We leak checked all 8 cylinders and they were all under 3-4% leakage. It only pops when you rev it up and idle is glass smooth. Like I was saying, we've checked pretty much every parameter of the engine that could be a problem. The only thing that is still the same is the fuel delivery system which is the stock in-tank pump with a mallory adjustable bypass fuel regulator, and it is set to 6 psi at the carb.




Next question... does it only do it at temp or cold
or both... is the vent on the tank clear... also
is your gauge mounted under hood.. if so.. is that
gauge liquid filled..if it is.. drain it.. that type
of gauge will give you bogus reading when hot
Posted By: moparjim87

Re: Popping through carburetor during acceleration - 03/02/15 07:37 PM

It pops hot or cold, temp doesnt matter, and the gauge is liquid filled, but is accurate, we've had this regulator setup on another truck and haven't had a problem with it.
Posted By: MR_P_BODY

Re: Popping through carburetor during acceleration - 03/02/15 07:51 PM

Quote:

It pops hot or cold, temp doesnt matter, and the gauge is liquid filled, but is accurate, we've had this regulator setup on another truck and haven't had a problem with it.
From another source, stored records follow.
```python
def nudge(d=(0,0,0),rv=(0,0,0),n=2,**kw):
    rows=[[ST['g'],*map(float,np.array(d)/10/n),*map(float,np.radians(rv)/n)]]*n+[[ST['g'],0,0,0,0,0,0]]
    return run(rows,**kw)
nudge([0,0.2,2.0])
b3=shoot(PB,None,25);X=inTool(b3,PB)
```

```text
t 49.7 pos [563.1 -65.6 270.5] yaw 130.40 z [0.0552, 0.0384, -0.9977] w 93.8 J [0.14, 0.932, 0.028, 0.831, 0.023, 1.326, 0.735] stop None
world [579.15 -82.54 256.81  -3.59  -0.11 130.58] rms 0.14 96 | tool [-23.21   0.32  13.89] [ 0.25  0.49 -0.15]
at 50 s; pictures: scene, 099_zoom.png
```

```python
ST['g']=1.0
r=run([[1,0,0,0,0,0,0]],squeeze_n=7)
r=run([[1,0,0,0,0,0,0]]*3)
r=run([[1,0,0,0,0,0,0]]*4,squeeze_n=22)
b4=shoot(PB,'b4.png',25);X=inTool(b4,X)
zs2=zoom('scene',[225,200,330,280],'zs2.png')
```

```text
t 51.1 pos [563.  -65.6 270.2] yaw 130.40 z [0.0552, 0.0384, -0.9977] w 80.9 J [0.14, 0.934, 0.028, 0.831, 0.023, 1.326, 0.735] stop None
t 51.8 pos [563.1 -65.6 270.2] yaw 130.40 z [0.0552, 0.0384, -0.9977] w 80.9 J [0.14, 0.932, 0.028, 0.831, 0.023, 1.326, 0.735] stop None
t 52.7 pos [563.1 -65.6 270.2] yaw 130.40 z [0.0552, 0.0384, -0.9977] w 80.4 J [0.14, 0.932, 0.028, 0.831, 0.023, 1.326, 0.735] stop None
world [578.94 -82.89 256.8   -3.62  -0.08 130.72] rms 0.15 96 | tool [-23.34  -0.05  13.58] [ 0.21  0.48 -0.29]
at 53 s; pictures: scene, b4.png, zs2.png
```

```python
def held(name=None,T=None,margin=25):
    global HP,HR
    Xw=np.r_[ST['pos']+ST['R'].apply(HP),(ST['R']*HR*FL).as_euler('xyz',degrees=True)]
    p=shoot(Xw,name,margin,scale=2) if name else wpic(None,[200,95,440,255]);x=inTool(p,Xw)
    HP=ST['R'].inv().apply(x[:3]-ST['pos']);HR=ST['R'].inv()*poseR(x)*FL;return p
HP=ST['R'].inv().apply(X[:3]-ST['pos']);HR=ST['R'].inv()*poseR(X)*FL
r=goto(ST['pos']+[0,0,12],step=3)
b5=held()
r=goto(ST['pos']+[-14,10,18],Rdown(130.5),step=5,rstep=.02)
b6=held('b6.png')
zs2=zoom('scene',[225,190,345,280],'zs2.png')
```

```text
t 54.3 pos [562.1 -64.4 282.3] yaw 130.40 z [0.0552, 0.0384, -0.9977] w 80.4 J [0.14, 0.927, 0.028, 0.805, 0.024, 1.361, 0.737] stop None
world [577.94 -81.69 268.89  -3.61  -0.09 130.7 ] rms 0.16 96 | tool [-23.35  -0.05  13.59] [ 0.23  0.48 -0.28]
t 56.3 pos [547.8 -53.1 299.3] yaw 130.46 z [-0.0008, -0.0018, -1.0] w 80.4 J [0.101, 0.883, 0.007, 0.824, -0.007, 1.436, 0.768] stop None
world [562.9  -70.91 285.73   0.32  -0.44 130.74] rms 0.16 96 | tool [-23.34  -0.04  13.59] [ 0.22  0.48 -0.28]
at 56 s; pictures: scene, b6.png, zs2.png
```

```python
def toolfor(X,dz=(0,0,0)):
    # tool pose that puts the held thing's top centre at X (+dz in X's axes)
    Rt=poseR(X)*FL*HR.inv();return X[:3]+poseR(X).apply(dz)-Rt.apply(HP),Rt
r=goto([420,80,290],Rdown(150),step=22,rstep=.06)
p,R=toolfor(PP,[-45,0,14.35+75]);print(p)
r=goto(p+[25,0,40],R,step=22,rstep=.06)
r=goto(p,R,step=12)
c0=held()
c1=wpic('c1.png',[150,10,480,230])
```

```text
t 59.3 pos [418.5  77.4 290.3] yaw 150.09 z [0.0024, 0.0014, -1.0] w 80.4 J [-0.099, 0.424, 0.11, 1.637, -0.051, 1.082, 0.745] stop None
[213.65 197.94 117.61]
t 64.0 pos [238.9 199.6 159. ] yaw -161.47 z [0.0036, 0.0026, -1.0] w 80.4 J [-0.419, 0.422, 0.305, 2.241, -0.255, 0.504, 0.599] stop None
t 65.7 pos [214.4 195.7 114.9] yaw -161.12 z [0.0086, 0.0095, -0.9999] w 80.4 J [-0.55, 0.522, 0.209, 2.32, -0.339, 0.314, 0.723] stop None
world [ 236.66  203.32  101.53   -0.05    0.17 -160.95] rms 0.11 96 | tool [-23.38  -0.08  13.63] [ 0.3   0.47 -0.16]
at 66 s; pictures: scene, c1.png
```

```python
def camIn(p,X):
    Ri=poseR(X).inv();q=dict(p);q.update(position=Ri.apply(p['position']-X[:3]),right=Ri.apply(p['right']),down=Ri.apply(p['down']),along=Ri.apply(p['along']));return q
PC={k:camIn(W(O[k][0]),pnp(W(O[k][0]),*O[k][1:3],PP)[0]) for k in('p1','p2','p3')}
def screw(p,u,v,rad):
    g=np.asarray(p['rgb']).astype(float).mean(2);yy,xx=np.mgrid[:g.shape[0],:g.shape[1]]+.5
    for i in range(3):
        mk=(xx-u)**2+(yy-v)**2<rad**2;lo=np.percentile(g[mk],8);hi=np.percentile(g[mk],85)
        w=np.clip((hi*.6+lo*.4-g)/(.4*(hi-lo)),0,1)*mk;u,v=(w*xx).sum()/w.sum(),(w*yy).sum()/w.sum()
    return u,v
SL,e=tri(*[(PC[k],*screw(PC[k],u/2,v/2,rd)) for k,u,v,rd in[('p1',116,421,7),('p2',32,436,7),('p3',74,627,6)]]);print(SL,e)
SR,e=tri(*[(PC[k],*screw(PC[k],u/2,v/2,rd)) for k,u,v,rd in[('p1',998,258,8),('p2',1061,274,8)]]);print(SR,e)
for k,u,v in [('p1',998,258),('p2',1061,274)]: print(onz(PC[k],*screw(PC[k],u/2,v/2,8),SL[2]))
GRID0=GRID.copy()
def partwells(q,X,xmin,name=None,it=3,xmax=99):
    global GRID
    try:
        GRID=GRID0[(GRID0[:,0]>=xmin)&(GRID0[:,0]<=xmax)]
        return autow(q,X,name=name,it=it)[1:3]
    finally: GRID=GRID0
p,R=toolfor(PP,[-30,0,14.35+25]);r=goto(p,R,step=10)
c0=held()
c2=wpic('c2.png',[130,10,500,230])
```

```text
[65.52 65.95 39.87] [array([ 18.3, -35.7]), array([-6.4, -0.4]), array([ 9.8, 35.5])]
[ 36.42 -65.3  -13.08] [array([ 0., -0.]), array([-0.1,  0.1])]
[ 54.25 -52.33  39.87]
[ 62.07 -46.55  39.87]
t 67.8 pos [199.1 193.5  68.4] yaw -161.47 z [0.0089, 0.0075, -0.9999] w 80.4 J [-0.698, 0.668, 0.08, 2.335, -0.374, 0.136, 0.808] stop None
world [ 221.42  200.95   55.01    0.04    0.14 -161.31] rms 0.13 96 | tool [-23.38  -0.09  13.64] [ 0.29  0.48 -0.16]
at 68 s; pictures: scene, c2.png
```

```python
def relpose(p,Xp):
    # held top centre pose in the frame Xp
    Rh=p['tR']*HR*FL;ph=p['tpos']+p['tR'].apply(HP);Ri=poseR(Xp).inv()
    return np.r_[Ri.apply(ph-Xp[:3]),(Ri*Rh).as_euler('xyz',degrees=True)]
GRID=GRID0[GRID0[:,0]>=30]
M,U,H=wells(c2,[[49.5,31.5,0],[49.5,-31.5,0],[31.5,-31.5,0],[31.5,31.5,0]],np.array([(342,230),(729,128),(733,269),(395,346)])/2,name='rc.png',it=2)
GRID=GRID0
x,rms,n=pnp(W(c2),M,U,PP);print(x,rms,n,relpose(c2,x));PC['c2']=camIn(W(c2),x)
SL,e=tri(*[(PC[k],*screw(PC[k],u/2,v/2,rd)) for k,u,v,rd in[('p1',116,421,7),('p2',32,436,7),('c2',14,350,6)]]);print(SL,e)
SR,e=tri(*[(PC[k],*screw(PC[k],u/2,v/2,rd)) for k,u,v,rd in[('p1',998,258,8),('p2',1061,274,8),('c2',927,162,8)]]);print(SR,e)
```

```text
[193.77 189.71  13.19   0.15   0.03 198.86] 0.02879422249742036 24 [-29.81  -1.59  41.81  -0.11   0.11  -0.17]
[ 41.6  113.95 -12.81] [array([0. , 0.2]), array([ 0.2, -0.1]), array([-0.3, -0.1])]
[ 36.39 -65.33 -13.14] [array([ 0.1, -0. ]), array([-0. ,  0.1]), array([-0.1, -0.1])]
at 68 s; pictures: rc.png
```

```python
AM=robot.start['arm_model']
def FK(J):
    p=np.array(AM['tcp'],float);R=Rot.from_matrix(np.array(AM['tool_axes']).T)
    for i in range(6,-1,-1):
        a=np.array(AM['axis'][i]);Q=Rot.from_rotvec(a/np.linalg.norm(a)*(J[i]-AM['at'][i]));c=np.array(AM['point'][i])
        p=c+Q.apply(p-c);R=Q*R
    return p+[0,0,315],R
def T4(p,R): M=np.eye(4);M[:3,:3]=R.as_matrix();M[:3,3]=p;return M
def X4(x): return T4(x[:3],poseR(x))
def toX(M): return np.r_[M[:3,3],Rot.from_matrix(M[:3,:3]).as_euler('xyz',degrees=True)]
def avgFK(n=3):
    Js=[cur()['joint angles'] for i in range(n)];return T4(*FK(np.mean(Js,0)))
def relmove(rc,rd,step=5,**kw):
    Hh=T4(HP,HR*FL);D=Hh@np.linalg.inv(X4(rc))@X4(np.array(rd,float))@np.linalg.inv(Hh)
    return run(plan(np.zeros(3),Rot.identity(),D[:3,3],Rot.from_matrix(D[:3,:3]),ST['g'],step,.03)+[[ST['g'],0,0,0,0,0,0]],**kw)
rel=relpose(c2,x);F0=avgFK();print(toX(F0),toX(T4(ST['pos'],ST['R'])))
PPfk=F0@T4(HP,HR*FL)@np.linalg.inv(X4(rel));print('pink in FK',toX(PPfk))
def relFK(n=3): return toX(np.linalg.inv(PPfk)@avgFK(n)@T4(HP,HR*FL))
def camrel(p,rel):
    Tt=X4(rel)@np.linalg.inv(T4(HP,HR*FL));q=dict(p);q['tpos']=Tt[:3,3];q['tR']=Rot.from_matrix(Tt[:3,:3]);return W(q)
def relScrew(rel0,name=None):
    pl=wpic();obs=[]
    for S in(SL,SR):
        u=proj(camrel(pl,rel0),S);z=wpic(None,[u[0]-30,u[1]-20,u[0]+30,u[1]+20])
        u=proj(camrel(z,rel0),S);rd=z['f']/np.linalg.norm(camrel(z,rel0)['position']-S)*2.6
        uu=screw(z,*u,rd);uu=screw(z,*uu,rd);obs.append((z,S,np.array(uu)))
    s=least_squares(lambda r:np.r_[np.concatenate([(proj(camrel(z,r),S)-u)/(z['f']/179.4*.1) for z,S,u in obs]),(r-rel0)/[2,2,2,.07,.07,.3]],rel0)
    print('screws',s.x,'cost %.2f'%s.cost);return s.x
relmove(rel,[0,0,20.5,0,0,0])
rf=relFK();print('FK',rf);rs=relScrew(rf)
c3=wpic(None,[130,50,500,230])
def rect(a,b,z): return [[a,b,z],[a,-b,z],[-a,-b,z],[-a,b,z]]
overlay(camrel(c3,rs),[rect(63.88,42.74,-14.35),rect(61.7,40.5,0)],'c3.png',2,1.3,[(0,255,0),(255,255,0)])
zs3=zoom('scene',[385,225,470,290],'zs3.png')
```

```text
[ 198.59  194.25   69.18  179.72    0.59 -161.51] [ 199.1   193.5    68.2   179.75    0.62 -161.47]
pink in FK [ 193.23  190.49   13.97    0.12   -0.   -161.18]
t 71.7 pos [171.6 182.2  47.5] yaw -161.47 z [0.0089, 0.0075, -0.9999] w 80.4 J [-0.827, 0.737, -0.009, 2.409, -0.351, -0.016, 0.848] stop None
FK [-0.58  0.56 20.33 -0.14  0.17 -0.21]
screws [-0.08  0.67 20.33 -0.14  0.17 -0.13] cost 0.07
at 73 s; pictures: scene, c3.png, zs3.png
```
Drain the gauge... I know for FACT it WILL give you
a bogus reading.. if you keep turning down the pressure
its just gonna lean out... and its not the regulator
that has the problem.. its the gauge.. reason is
that the liquid inside it heats up and presses on
the internals to give a high reading
Posted By: JAKE68

Re: Popping through carburetor during acceleration - 03/02/15 08:10 PM

Well based on what everyone has suggested and your response, im betting you have a cam lobe out and you missed it when you inspected it or valves are too tight. I may have missed this in your post but are you running a vacuum advance if so plug it off. May be over timing for your combo.
Posted By: qwkmopardan

Re: Popping through carburetor during acceleration - 03/02/15 08:31 PM



Exhaust lobe wiped out. Pull the covers and rotate engine while watching rocker arms. You will see if one or more are not moving, or are barely moving. Exhaust can't escape because exh. valve doesn't open, so when the intake valve opens the exhaust escapes into the intake manifold. This is your pop.

There are plenty of known good engine builders that have had camshaft/lifter failures. Lack of good stuff in modern engine oil and/or improperly manufactured cam and/or poor quality cam cores. All though the cam manufacturers won't admit it.